“Berdasarkan novel-novel, kalau kita memiliki mimpi tuliskan mimpi itu dikertas dan tempelkan di dahi seperti ini,” suara suami tiba-tiba terdengar memecah keheningan di rumah kecil kami di Hackett.
Beberapa detik kemudian, saya tertawa terpingkal-pingkal melihat sebuah kertas tertempel tepat di dahinya. Meski hanya berasal dari cerita novel, tampaknya alur cerita yang dengan cerdas dibawakan oleh penulis Buku 5 cm itu telah memberi inspirasi besar baginya.
“Kita buat saja buku impian, kalau kita punya mimpi maka gambarkan mimpi itu dibuku, dan mudah-mudahan dengan melihatnya kita bisa termotivasi untuk mencapainya, gimana?” ujarnya antusias. Saya mengangguk sepakat.
Tidak lama setelah itu kami memutuskan untuk membeli buku sketsa kosong dan mulai menempeli buku impian kami dengan gambar tempat-tempat yang ingin kami kunjungi dan impian-impian besar kami di masa depan. Semua tempat-tempat yang ingin kami datangi serta milestones yang ingin kami capai tertata rapi di dalam buku berukuran 30cmx20 cm itu.

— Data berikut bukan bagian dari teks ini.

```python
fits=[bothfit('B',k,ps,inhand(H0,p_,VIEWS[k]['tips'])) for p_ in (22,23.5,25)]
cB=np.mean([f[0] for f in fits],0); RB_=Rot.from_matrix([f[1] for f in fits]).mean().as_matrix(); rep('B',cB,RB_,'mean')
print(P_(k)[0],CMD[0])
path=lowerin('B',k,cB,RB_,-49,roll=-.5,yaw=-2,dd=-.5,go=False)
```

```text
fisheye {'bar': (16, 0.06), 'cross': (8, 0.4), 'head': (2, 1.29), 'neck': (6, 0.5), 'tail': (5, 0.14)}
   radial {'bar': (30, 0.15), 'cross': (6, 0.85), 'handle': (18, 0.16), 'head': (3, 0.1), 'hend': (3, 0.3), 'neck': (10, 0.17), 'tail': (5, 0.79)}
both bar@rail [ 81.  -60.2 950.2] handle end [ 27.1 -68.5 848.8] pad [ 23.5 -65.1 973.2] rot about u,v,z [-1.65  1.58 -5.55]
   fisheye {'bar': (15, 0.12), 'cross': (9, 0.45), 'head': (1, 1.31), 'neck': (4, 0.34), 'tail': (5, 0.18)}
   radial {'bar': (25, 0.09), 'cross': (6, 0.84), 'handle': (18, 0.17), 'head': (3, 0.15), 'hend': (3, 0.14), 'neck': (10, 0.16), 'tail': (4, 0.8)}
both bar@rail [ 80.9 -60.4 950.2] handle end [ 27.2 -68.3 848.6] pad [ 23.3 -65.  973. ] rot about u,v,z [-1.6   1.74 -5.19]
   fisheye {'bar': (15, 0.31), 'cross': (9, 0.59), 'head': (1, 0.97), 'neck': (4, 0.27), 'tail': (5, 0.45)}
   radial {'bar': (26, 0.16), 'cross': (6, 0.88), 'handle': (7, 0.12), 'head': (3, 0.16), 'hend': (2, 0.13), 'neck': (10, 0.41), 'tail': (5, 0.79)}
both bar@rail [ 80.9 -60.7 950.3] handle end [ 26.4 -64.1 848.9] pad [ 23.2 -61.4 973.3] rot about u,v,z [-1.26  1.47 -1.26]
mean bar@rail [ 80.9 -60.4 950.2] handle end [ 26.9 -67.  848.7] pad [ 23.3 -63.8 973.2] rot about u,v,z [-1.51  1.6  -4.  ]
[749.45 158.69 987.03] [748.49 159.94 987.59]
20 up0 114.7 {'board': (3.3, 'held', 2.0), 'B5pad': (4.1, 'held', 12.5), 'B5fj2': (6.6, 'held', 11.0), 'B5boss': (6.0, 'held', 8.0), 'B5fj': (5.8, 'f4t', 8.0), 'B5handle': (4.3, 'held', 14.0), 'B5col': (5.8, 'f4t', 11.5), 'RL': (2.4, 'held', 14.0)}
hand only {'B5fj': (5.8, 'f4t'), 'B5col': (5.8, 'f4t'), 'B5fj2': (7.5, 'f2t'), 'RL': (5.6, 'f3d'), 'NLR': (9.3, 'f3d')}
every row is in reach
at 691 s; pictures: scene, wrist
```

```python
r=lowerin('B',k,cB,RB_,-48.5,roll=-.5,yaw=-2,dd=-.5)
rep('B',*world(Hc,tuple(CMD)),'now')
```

Kalaupun mimpi itu tidak terwujud, setidaknya kami telah berani bermimpi. Kalaupun Allah berkehendak lain, setidaknya kami telah berani berencana. Dan tugas kami sejak 2 tahun yang lalu, saat ini, dan dimasa yang akan datang , adalah berjuang sekuat tenaga untuk mencapainya.